L’episodio è accaduto nelle ultime settimane e ha come protagonista uno studente minorenne iscritto a un istituto superiore lecchese

Utente su Facebook (Ansa)
Utente su Facebook (Ansa)

Lecco, 2 febbario 2012 - Pubblica frasi razziste su Facebook e per questo viene punito con lavori socialmente utili. L’episodio è accaduto nelle ultime settimane e ha come protagonista uno studente minorenne iscritto a un istituto superiore lecchese. Il ragazzo infatti ha pubblicato sulla sua bacheca del social network Facebook alcune frasi irriguardose a sfondo razzista verso stranieri e immigrati. L’intervento però è stato letto da molte persone, tra cui compagni di scuola che lo hanno minacciato e, qualche giorno dopo, il minore si è ritrovato attorniato da alcuni compagni fuori dall’istituto; la spedizione punitiva si è fortunatamente limitata a intimorire il ragazzo, senza ricorrere all’uso della violenza fisica.


Qui è intervenuto il dirigente scolastico: il caso infatti è finito sulla sua scrivania e quindi ha deciso di convocare immediatamente un consiglio di classe straordinario per affrontare il caso e prendere provvedimenti disciplinari nei confronti del giovane razzista. Il preside ha riflettuto sull’accaduto e ha poi decretato una punizione originale: al posto della più consueta sospensione lo studente dovrà svolgere un periodo di lavori socialmente utili in una cooperativa. Sia il ragazzo sia la sua famiglia hanno accettato la punizione proposta dal dirigente.
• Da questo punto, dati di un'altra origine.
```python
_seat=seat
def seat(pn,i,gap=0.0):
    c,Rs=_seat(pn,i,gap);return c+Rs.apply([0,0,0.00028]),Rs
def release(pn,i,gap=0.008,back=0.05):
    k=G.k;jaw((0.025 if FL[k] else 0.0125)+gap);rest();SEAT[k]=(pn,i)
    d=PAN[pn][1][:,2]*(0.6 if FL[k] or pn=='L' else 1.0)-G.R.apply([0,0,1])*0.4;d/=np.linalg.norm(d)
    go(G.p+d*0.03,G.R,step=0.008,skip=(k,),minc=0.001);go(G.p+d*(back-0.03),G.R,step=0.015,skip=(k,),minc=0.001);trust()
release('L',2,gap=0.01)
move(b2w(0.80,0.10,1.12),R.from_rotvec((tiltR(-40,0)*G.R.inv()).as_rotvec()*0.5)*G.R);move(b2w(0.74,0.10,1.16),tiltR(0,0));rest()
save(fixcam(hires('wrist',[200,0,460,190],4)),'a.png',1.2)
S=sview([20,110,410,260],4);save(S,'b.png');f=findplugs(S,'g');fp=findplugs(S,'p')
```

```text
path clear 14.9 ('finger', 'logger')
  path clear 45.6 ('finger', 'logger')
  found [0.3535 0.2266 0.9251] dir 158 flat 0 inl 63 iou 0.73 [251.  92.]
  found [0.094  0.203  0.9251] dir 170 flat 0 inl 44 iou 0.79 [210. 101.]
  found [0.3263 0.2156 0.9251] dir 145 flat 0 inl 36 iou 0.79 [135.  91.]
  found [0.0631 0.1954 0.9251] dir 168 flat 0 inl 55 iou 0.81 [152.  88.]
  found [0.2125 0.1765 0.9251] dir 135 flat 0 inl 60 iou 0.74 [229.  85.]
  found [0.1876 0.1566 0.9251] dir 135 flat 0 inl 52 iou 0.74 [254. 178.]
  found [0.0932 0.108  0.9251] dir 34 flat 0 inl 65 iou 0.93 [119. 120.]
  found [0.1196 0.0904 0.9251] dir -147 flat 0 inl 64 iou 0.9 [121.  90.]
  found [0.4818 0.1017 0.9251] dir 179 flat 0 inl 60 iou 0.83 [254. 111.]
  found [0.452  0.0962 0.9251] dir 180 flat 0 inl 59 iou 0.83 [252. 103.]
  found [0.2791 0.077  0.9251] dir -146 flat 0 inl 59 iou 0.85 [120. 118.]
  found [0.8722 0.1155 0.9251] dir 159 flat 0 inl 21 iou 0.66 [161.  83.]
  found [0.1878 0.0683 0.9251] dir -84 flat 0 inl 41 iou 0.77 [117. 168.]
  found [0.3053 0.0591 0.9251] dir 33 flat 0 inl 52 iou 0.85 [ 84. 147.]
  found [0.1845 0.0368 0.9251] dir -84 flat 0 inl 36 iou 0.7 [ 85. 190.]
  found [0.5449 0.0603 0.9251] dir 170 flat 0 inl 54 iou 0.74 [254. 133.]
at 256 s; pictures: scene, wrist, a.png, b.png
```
«La possibilità di proporre i lavori socialmente utili arriva dallo statuto degli studenti – spiega la vicepreside dell’istituto –. Chi ha sbagliato ora andrà a lavorare in una cooperativa che si occupa di diversamente abili e persone di varie estrazioni sociali. Lo studente ha accettato di buon grado la punizione alternativa, ma bisognerà vedere come la prenderà appena comincia il periodo di lavoro; infatti se al momento non ha avuto grossi problemi ad accettare il volontariato, ora dovrà riuscire a superare la barriera psicologica che sicuramente avrà nel lavorare con persone diverse. Solo dopo il periodo nella cooperativa si potrà rendere conto dello sbaglio che ha commesso».
 

Già da questa settimana il minore dovrebbe iniziare il suo impegno che, si spera, lo faccia riflettere su ciò che ha fatto. «I ragazzi purtroppo non si rendono conto che l’insulto su Facebook è diverso da quello detto in faccia – continua la vicepreside –. I giovani devono rendersi conto che tutto quello che viene scritto sui social network può essere letto in qualsiasi parte del mondo». Intanto il preside dell’istituto, che ha preso la decisione della singolare punizione, tiene a precisare: «Quello che ha scritto il ragazzo sulla sua bacheca di Facebook non l’ho visto di persona, quindi al riguardo non posso dire nulla. So solo che il giovane ha provveduto immediatamente a cancellare tutto quanto, ha ammesso le sue colpe e ha chiesto scusa. Ora ci auguriamo che la
famiglia faccia in modo che la punizione avvenga nei termini e nei modi accordati e che il ragazzo impari la lezione».